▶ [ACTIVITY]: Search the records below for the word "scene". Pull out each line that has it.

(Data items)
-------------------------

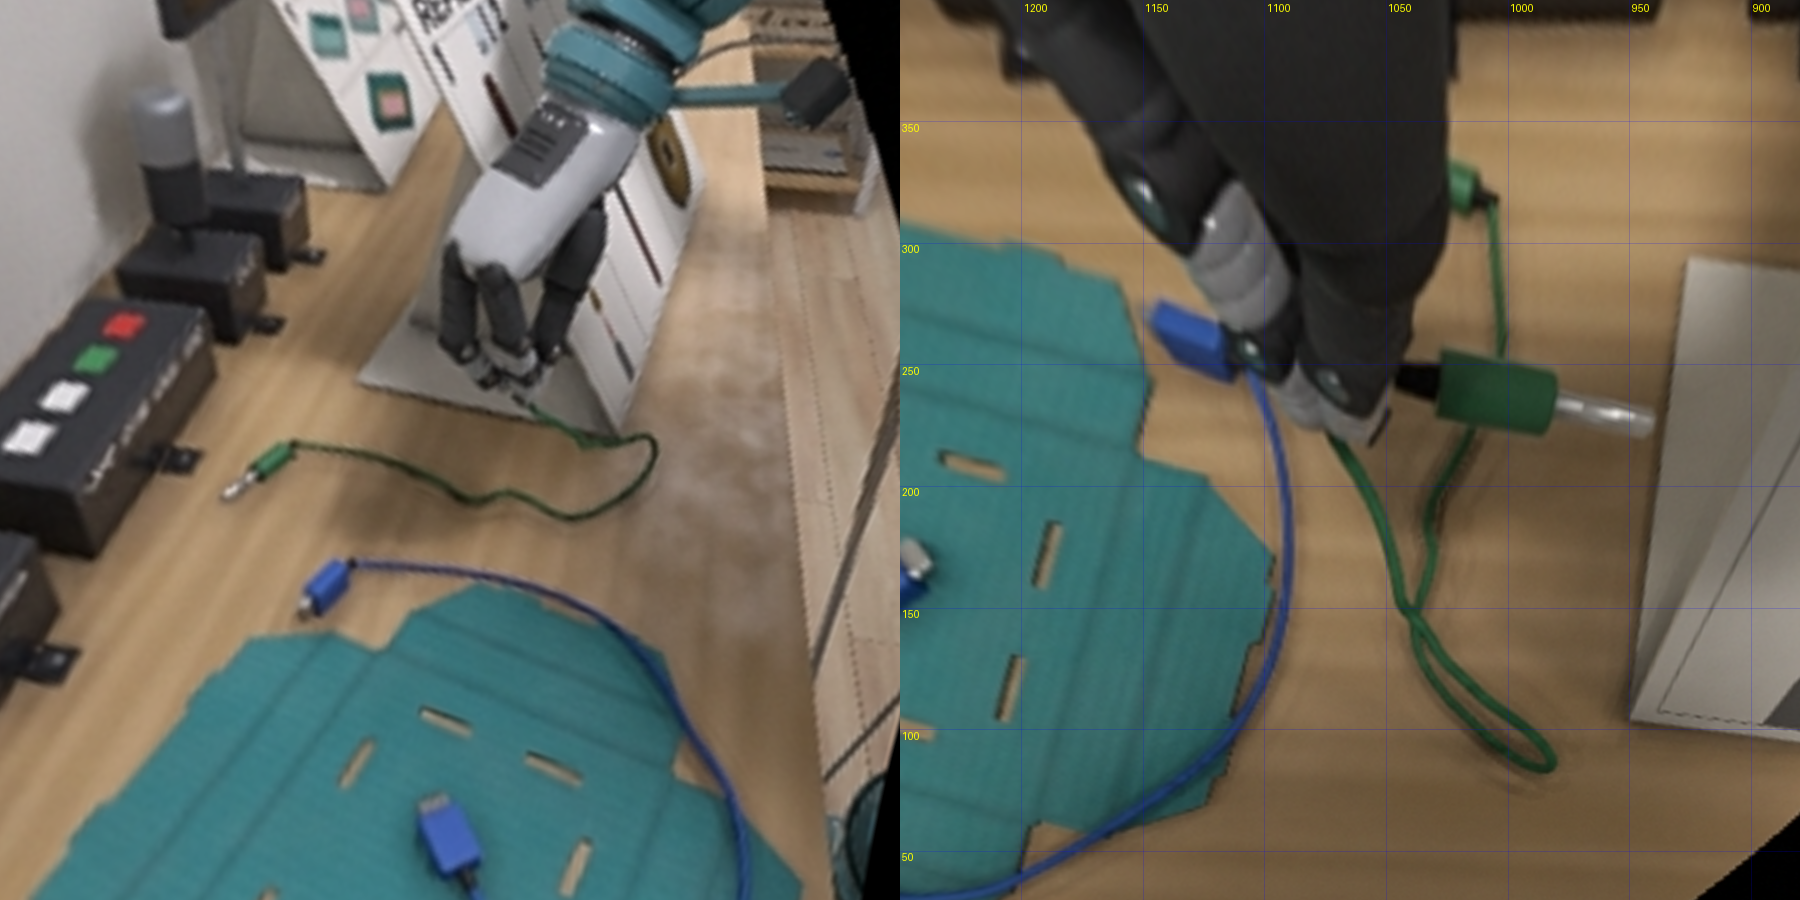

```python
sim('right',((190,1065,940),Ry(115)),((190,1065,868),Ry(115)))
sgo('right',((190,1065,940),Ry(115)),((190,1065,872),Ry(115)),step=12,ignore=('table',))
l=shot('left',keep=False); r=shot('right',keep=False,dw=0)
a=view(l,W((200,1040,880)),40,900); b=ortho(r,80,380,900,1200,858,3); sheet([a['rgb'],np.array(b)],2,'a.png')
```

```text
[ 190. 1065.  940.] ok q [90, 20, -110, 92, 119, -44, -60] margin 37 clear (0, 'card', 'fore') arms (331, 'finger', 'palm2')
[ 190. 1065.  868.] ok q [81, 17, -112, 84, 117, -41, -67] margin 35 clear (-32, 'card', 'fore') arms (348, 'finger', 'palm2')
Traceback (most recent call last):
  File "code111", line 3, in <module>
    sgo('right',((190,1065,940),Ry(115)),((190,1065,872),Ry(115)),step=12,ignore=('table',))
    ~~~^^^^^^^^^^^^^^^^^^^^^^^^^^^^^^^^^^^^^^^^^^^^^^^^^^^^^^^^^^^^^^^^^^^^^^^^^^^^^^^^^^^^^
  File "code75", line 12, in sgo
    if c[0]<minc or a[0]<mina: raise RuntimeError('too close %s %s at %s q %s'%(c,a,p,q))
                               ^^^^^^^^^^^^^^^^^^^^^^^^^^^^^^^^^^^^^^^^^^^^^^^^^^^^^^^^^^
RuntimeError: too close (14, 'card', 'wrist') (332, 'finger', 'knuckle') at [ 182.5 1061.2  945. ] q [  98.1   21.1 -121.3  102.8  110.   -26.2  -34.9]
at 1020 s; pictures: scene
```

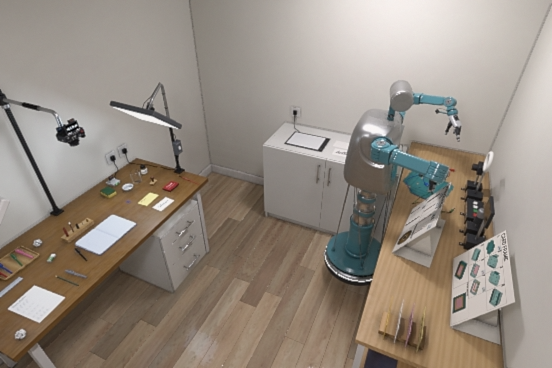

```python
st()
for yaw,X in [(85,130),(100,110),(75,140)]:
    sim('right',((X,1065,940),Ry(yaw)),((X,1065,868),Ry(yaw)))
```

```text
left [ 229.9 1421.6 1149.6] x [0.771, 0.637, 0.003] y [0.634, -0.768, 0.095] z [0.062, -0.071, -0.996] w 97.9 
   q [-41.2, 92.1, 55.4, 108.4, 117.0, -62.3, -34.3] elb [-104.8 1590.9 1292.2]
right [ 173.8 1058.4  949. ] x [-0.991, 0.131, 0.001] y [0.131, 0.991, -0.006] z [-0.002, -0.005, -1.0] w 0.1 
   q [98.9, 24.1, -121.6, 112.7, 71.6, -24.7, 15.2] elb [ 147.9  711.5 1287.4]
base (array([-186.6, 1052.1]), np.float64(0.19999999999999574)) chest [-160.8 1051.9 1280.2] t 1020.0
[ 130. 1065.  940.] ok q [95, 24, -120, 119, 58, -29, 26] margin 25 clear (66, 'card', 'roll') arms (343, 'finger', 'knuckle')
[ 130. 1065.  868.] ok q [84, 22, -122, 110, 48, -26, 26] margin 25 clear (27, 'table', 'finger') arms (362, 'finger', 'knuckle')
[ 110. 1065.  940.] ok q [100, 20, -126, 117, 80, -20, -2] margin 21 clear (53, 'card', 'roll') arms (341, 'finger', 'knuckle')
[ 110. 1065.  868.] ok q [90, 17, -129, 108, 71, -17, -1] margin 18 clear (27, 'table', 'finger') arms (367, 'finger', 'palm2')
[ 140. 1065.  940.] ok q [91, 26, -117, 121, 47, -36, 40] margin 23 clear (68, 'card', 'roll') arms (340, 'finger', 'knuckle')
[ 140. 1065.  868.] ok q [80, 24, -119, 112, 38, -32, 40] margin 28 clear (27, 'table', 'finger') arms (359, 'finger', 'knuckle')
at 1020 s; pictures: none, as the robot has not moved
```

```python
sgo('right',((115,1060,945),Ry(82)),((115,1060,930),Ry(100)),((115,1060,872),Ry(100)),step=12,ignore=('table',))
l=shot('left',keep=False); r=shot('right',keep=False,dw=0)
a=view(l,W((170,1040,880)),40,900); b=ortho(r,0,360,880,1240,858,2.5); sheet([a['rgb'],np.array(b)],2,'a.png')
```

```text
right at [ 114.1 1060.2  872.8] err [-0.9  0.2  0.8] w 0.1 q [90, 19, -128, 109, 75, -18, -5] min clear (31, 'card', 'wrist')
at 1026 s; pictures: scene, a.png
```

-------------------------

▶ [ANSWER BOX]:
at 1020 s; pictures: scene
at 1026 s; pictures: scene, a.png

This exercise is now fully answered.